From a strict IT perspective, a distinction is made between the operational continuity plan – which includes the company as a whole – and the IT Continuity Plan – which specifically targets the procedures and resources to put in place to ensure the continuous operation of information systems.

What does an IT DRP look like today?

A Disaster Recovery Plan focuses on making sure a company's activity can return to an operational status. In IT, this means backing up vital infrastructure. The plan can be activated when there is an obvious shutdown of information systems, and companies can ensure the post-disaster reconstruction of IT infrastructures and the reboot of the most critical applications to company operations.

Its objective is to guarantee a satisfactory resumption of activity as soon as practicable, in order to reduce the financial consequences linked to a cyber crisis. This is why it has to rely on careful risk mapping to provide adequate backup IT systems and ensure data redundancy, which is the practice of saving the same data on different devices (phone, computer, external hard drive, digital drive, or tablet).

DRP compensates for financial consequences of IT shutdown

The IT Disaster Recovery Plan in CIO terminology

To summarize, Chief Information Officers (CIOs) generally consider that the BCP specifies measures for ensuring the continuity of activity, while the DRP details measures that guarantee the resumption of activity after an IT shutdown. After all, the Disaster Recovery Plan is activated when the infrastructure is unavailable.

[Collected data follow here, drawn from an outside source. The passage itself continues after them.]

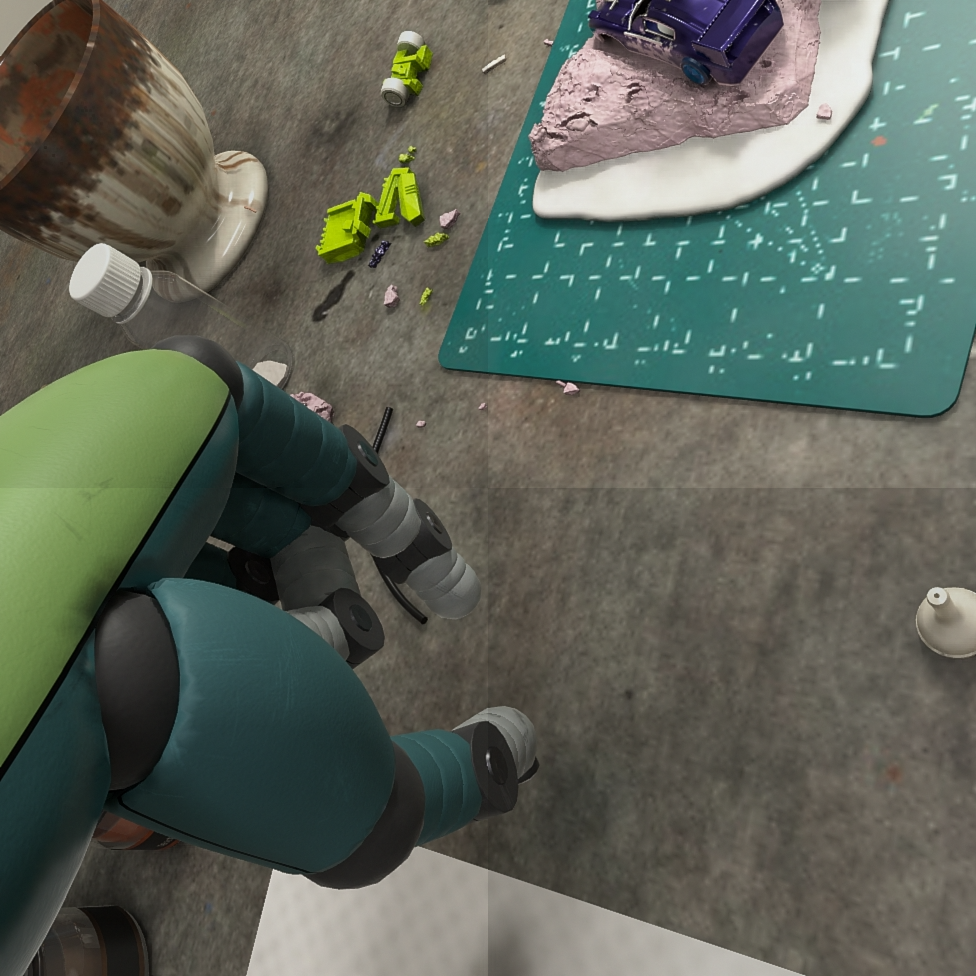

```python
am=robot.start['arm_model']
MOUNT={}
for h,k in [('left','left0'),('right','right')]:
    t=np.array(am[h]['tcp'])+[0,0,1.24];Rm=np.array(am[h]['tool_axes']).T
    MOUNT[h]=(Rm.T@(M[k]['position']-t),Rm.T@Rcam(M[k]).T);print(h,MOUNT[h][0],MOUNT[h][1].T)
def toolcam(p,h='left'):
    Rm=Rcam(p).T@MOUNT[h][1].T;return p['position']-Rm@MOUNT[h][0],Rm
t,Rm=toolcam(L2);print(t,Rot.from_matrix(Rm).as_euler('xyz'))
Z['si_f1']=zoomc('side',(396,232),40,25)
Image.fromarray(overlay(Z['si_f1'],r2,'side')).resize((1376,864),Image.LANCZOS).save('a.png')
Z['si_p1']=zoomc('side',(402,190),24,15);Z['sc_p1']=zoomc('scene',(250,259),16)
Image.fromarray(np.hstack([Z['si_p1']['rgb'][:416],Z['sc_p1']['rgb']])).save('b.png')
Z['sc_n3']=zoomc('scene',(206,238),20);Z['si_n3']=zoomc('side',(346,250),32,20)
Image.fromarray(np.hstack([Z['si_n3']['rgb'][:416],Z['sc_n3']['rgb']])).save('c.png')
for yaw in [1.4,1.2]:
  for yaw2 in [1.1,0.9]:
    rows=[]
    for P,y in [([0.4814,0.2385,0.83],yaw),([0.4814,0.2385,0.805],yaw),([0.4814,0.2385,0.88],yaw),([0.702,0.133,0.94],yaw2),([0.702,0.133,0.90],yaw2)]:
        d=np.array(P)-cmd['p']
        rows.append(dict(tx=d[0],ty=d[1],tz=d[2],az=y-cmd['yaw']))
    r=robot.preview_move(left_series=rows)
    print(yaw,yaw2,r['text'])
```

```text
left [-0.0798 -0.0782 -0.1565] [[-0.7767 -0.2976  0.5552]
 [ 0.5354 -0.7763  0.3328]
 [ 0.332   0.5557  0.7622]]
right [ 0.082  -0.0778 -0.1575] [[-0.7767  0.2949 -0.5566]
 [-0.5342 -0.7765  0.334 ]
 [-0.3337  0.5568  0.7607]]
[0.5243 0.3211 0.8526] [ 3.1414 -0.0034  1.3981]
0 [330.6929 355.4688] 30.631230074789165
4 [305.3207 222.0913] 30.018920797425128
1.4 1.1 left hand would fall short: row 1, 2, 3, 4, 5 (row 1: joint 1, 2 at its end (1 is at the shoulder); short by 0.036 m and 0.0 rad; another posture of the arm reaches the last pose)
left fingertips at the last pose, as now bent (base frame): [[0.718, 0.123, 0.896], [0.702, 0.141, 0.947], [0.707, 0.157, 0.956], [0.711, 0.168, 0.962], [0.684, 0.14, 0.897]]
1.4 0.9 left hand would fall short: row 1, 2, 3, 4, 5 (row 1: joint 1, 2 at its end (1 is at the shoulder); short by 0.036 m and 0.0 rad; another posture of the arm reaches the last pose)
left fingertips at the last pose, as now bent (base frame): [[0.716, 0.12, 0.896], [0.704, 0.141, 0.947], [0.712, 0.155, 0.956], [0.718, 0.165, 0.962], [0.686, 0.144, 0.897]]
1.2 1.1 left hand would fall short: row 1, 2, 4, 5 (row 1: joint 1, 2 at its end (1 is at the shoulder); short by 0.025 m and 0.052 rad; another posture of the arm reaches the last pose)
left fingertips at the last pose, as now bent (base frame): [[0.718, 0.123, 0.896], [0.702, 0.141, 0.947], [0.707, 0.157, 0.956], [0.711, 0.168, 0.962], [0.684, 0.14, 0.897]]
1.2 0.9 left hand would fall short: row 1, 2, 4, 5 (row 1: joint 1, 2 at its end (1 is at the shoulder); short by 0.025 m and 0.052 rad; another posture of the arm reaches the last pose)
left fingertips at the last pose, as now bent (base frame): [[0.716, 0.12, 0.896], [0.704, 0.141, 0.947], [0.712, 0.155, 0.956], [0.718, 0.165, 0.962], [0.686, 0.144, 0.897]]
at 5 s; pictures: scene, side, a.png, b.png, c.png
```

In the event of a cyberattack, there are generally two execution scenarios for the DRP:

  • Your company was prepared for IT crises, and had a BCP to mitigate the impact of the disaster. In this case, your company can reduce the RTO and RPO to a minimum and apply a “warm restart” of the applications. This is a quick restart of activities on one or more backup servers, all based on pre-disaster data saves.
  • Your structure did not have a BCP or the technical means to execute an effective crisis management plan. In this case, a “cold restart” is required, a process which can last several hours or days after the disaster. In this scenario, the recovery is based on the company’s latest backups. However, with the increasing uptake of cloud data storage, this cold procedure is becoming less frequent.

When should you set up your IT recovery?

By definition, the DRP is only activated when the company suffers a genuine shutdown of its IT activities. If you want this IT recovery plan to perform well and enable you to quickly resume your activities, you must think it through well in advance of the actual onset of a cyber crisis. As a general guideline, you should allow an average of three months to design it, although you may need more or less time depending on the size of your structure.

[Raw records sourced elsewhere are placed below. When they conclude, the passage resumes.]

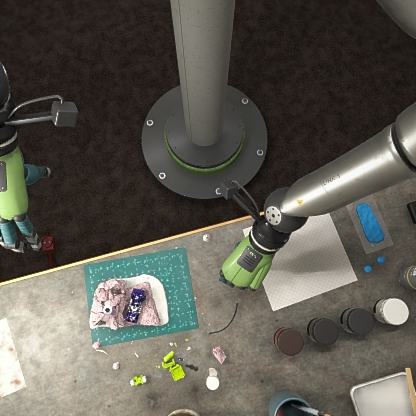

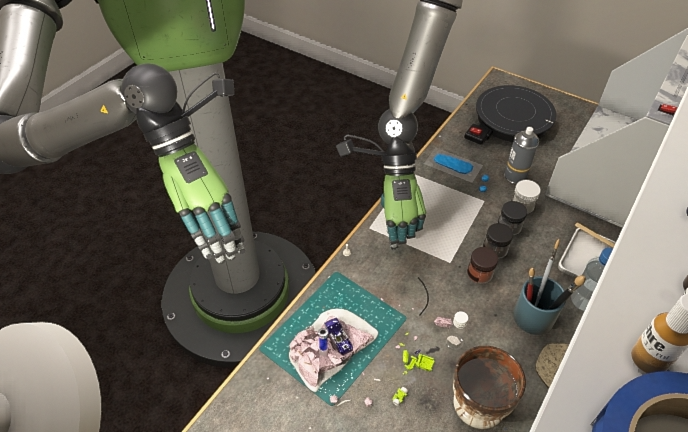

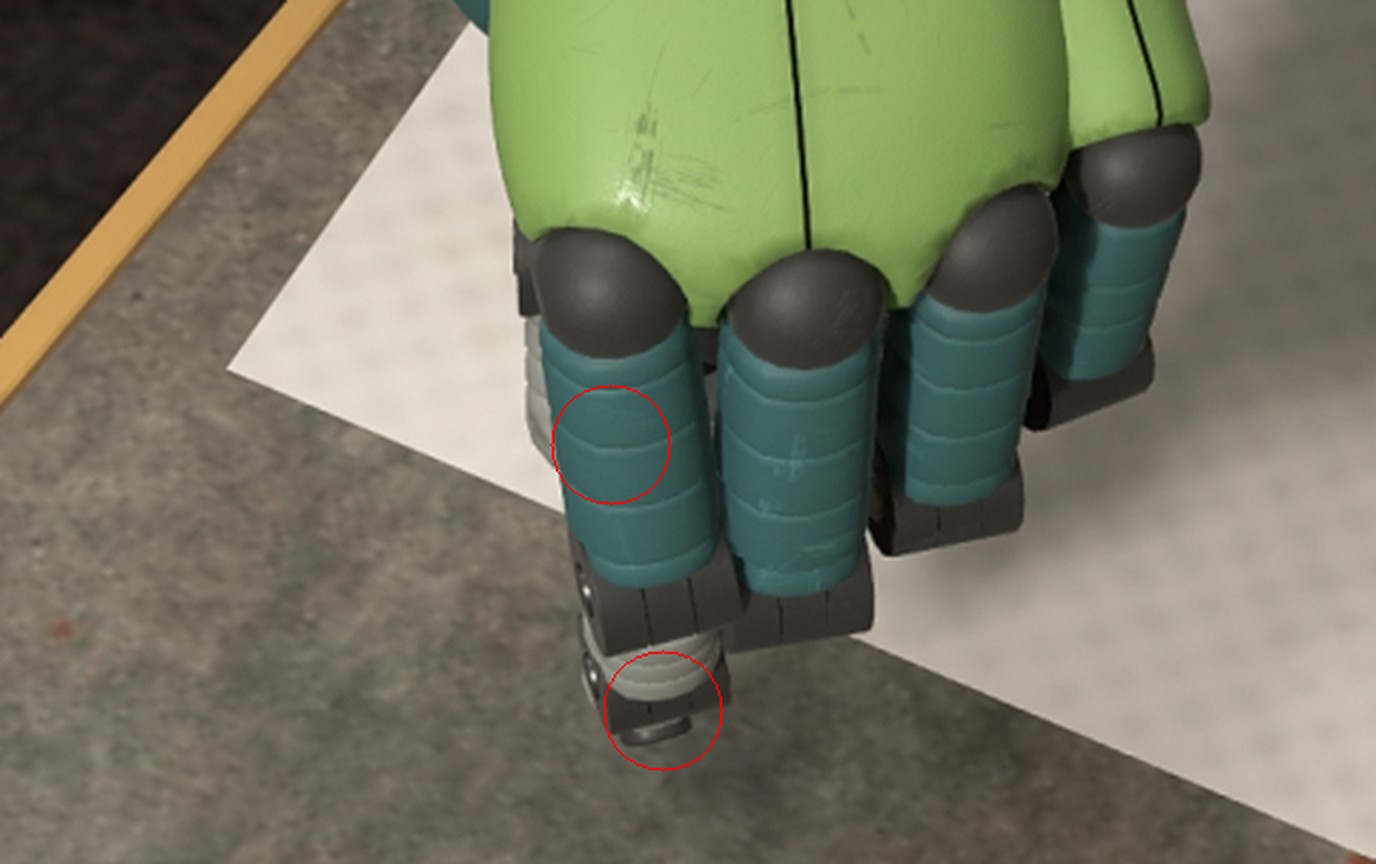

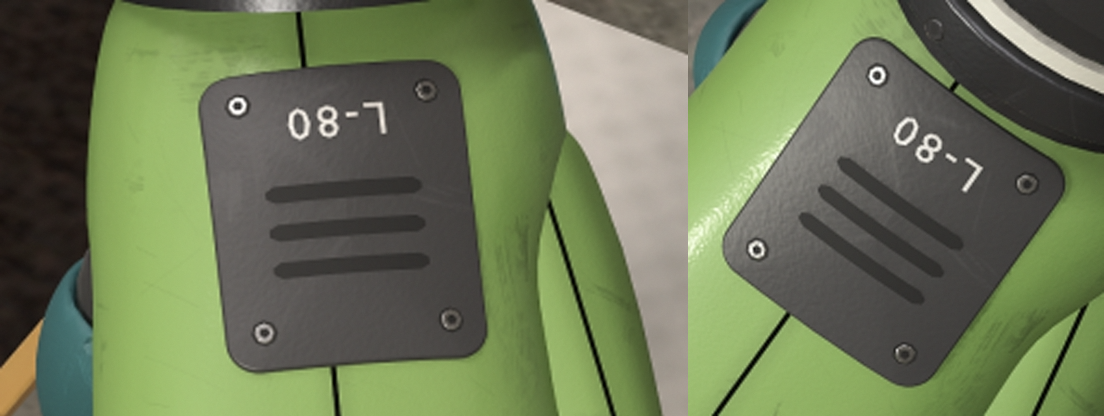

Once the cyberattack, computer failure, or human error has been recorded and damage to your infrastructure begins, the execution of your DRP should help minimize your operational downtime. The longer the recovery, the more the company’s financial results are jeopardized.

What is the definition of an IT “DRP”?

The Disaster Recovery Plan (DRP) comprises a set of documents detailing the steps for setting up a backup IT infrastructure. This infrastructure’s aim is to safeguard the usual course of business activities in the event of an unexpected shutdown of IT systems. This shutdown could be due to a cyberattack, a computer breach, human negligence, or data loss or theft.

What is DRaaS?

Disaster Recovery as a Service is a cloud backup solution provided by a third party where your data server is replicated on your service provider’s facility via the cloud, thus making it easy for you to recover any data lost during a disaster. It is a simple solution that removes the need to develop a complex and thorough plan. Also, the maintenance costs associated with running a second site become a thing of the past, since you only have to pay for a subscription.

IT DRP : how best to plan your company’s recovery from a cyber crisis?

There are sectors for which an interruption of activity, even of one minute, represents a tangible financial loss or danger to data integrity. In these sectors, having a BCP is essential. Companies whose activities have a lower level of criticality and who can afford longer IT downtime can settle for a DRP alone.